The news is not all good for America’s checks and balances. There are areas where Trump has been able to push back against constraints. He has managed to secure the fealty of a lot of Republicans through his cabinet and judicial appointments. He has been more successful in altering how regulations are made. He has empowered some of the worst bureaucracies in the federal government, such as Immigration and Customs Enforcement. His antipathy to career civil service officials has triggered an exodus of human capital from key agencies like the State Department.

Perhaps the most pernicious effect of Trump has been the way he has caused honorable men to act dishonorably. White House Chief of Staff John F. Kelly has had an atrocious two weeks, capped by his defamation of a Democratic member of Congress (and his refusal to apologize for his lie). Buried in this Reuters story about Rex Tillerson’s incompetency is quite an H.R. McMaster anecdote:

At a recent meeting of former national security advisers, former secretary of state Colin Powell told H.R. McMaster, Trump’s national security adviser, that the administration was gutting State. McMaster replied that there were people who did not support the president’s agenda, two people present told Reuters.

For most of 2017 the talk in Washington has been about grown-ups disciplining and cocooning the reins of power from Trump. It would appear that, instead, the president has managed to coarsen his advisers.
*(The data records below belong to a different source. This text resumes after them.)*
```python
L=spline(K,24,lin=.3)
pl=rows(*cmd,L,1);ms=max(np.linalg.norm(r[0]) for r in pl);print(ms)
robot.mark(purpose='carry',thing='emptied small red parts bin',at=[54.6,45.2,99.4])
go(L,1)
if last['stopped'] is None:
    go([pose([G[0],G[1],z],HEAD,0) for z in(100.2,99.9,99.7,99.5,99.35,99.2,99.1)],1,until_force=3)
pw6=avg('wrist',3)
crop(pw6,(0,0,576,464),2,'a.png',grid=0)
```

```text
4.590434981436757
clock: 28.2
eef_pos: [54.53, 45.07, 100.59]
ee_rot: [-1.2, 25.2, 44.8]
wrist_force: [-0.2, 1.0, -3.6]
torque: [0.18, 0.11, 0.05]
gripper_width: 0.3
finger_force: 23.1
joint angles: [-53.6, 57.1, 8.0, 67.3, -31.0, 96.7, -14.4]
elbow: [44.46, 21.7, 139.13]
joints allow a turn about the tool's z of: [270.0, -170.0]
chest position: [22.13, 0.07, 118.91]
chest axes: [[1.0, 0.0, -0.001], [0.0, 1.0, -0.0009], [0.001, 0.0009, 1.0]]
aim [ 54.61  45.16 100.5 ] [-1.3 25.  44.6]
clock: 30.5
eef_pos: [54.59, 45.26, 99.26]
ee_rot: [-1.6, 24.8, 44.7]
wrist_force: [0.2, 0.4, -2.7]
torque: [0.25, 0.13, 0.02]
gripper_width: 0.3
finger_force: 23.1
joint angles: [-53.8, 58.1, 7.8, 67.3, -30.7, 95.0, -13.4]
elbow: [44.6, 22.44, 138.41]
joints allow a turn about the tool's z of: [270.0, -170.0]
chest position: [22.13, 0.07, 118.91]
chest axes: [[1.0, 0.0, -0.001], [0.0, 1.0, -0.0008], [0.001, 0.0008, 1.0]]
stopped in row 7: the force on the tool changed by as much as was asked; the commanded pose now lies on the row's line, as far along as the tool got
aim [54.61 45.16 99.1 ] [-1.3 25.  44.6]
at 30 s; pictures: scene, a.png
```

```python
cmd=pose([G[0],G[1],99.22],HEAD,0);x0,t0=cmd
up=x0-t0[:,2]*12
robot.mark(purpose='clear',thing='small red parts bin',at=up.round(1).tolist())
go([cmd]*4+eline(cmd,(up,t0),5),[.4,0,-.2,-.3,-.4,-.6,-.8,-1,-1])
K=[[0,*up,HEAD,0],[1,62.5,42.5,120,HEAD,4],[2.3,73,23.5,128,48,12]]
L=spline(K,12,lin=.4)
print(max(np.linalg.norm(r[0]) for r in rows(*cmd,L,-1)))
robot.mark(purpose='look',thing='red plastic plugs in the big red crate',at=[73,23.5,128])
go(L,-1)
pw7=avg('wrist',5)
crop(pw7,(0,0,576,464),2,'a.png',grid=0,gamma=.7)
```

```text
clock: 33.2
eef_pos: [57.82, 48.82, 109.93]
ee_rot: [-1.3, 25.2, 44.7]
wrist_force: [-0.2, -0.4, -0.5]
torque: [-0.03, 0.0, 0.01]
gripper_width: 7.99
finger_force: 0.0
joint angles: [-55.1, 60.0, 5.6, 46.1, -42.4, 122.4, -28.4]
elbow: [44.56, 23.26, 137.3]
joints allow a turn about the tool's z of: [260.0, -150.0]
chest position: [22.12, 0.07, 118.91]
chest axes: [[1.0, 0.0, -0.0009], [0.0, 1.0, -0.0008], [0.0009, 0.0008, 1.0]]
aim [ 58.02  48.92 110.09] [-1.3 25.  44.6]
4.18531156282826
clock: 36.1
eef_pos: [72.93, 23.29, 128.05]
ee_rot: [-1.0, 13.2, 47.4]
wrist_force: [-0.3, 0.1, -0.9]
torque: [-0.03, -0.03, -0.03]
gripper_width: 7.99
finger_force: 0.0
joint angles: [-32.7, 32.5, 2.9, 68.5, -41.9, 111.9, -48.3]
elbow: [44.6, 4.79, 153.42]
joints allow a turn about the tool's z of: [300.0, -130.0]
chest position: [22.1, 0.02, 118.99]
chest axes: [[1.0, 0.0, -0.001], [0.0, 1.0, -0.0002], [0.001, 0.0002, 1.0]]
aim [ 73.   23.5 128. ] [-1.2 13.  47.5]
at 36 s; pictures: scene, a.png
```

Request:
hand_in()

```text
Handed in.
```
Going forward, Trump remains politically weak and unpopular, and last night’s election results will weaken him further. Because he is not learning at the job, he will not get any better at it. Other components of the federal government look poised to constrain him. While he has had some successes, they have been pretty meager relative to every other postwar president.

The good news is that the system is working under Trump. The bad news is that parts of it are showing signs of stress. And we have at least three more years to go.